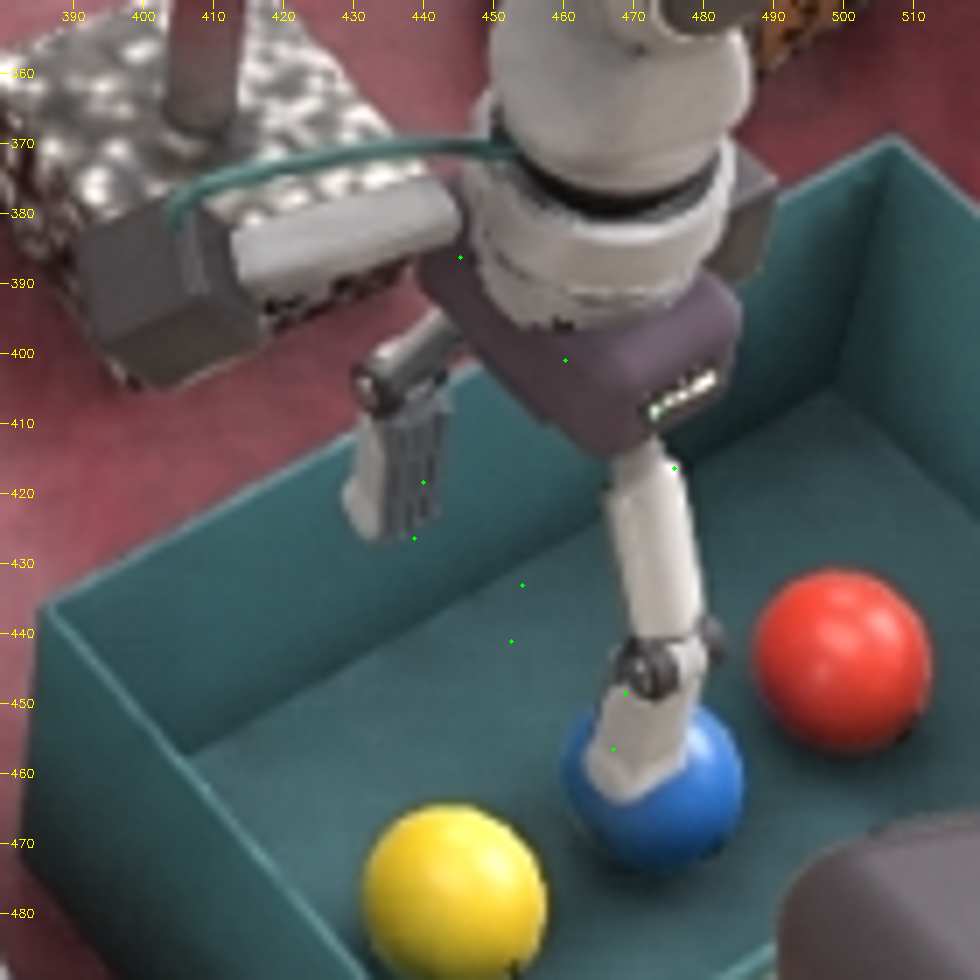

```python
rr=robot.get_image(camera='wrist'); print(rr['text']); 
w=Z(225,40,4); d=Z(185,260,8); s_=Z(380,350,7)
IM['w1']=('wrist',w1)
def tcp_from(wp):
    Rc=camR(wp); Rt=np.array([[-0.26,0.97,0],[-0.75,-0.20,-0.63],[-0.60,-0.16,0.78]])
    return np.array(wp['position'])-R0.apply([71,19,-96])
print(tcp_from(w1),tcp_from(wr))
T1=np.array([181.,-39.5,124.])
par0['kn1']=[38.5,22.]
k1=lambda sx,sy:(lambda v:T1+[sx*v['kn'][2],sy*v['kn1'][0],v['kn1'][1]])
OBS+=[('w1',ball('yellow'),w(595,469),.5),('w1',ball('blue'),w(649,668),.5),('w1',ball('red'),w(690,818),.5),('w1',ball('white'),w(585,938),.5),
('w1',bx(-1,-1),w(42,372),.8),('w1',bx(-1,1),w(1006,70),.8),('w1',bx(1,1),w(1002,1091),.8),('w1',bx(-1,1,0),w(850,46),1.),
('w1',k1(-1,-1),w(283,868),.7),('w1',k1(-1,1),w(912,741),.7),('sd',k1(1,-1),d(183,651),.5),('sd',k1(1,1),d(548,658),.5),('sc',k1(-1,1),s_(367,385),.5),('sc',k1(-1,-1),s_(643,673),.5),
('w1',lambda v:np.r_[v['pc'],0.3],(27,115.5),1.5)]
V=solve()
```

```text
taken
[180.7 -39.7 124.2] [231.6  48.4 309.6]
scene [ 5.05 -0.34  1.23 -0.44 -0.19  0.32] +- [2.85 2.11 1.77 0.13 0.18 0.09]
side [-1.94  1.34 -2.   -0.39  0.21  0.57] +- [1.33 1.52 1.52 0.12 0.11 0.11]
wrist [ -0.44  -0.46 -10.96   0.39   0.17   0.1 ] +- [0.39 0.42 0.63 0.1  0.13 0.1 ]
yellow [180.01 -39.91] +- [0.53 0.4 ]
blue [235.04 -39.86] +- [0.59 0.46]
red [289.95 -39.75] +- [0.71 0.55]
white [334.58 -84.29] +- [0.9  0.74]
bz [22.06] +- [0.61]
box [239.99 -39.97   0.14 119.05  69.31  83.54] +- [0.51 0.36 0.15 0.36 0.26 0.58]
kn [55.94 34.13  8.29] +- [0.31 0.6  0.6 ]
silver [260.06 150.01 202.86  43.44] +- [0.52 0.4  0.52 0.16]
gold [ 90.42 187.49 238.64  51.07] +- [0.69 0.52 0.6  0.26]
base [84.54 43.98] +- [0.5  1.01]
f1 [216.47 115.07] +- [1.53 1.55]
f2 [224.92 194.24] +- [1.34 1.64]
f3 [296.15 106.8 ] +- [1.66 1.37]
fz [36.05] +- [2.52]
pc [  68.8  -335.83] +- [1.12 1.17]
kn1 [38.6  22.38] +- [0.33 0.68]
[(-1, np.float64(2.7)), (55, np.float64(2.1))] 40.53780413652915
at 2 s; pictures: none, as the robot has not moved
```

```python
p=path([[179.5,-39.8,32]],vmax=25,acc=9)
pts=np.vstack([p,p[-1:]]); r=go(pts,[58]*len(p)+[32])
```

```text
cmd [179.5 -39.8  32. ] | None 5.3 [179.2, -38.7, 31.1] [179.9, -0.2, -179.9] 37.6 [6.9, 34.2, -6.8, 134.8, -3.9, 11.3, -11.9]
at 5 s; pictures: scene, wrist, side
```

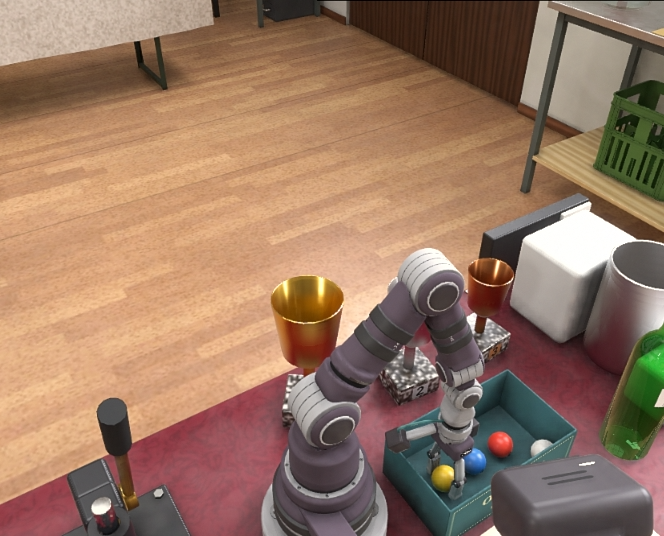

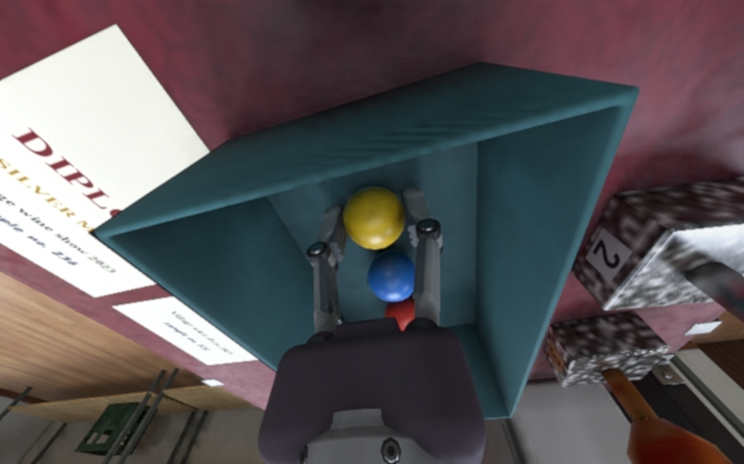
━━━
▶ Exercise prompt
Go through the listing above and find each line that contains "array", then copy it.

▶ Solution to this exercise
    Rc=camR(wp); Rt=np.array([[-0.26,0.97,0],[-0.75,-0.20,-0.63],[-0.60,-0.16,0.78]])
    return np.array(wp['position'])-R0.apply([71,19,-96])
T1=np.array([181.,-39.5,124.])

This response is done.